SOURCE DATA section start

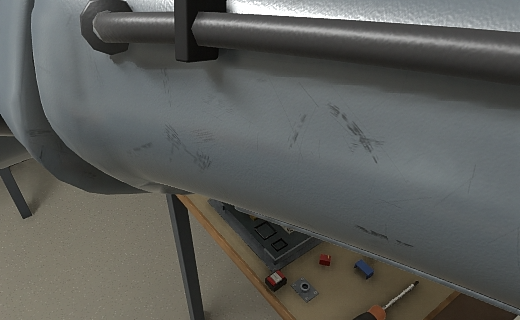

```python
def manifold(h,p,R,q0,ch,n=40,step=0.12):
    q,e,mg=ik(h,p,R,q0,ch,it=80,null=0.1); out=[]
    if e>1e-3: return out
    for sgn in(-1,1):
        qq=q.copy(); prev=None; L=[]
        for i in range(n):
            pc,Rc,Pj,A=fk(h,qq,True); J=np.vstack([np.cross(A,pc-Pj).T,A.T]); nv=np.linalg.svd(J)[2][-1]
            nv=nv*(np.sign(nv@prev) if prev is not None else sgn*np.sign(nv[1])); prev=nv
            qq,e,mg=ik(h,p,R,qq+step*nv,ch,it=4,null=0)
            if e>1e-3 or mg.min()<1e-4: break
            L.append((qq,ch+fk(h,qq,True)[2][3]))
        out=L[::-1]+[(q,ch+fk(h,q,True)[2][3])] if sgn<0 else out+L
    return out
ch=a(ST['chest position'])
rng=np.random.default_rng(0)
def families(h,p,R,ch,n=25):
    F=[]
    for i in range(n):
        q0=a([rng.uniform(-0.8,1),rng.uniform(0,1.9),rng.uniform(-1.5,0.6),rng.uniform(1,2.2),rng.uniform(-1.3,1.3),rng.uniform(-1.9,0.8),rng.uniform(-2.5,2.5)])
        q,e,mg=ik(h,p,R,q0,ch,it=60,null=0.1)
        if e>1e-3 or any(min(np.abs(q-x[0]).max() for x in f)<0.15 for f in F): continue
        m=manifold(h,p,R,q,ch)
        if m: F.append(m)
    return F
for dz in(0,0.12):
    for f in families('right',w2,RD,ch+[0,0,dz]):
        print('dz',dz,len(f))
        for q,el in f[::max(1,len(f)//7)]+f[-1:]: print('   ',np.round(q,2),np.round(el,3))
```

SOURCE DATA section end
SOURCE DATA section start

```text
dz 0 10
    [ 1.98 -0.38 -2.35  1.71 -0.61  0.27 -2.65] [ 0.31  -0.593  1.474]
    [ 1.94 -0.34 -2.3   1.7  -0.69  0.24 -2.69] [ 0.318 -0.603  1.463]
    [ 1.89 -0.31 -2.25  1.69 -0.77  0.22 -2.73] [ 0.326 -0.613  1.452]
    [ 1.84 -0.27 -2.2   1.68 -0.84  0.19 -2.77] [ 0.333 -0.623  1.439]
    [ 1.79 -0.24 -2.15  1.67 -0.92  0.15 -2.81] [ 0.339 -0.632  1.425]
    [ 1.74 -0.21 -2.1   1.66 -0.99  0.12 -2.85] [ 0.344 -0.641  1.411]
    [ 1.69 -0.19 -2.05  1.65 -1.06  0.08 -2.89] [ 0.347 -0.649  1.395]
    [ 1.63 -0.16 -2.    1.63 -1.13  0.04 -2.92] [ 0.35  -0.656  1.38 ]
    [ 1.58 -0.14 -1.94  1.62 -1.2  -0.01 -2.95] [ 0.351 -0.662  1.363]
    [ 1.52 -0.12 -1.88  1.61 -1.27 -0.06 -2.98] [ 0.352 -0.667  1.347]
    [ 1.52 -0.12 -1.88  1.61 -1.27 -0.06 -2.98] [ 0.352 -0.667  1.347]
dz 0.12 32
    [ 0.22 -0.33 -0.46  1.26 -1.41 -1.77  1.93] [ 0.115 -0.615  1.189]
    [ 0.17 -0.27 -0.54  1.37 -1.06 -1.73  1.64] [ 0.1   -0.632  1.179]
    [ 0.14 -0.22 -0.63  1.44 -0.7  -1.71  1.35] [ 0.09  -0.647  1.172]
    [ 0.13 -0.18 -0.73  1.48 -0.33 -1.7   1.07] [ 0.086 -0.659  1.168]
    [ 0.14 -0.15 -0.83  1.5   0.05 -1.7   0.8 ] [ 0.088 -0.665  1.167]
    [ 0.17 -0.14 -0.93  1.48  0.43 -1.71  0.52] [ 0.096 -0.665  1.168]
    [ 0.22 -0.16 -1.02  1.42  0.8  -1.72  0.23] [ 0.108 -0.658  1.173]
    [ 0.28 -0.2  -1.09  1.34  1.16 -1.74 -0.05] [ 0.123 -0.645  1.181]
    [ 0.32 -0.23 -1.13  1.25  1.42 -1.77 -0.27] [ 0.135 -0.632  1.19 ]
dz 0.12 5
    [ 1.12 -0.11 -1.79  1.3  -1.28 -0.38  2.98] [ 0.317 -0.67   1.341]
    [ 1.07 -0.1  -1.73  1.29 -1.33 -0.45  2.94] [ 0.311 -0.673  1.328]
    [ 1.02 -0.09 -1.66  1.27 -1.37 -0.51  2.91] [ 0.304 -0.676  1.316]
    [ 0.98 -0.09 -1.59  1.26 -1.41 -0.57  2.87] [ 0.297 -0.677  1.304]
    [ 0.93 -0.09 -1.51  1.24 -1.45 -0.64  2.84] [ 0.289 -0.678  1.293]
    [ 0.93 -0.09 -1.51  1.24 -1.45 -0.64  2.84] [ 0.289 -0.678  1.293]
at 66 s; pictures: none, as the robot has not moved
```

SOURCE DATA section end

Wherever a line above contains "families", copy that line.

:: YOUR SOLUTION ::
def families(h,p,R,ch,n=25):
    for f in families('right',w2,RD,ch+[0,0,dz]):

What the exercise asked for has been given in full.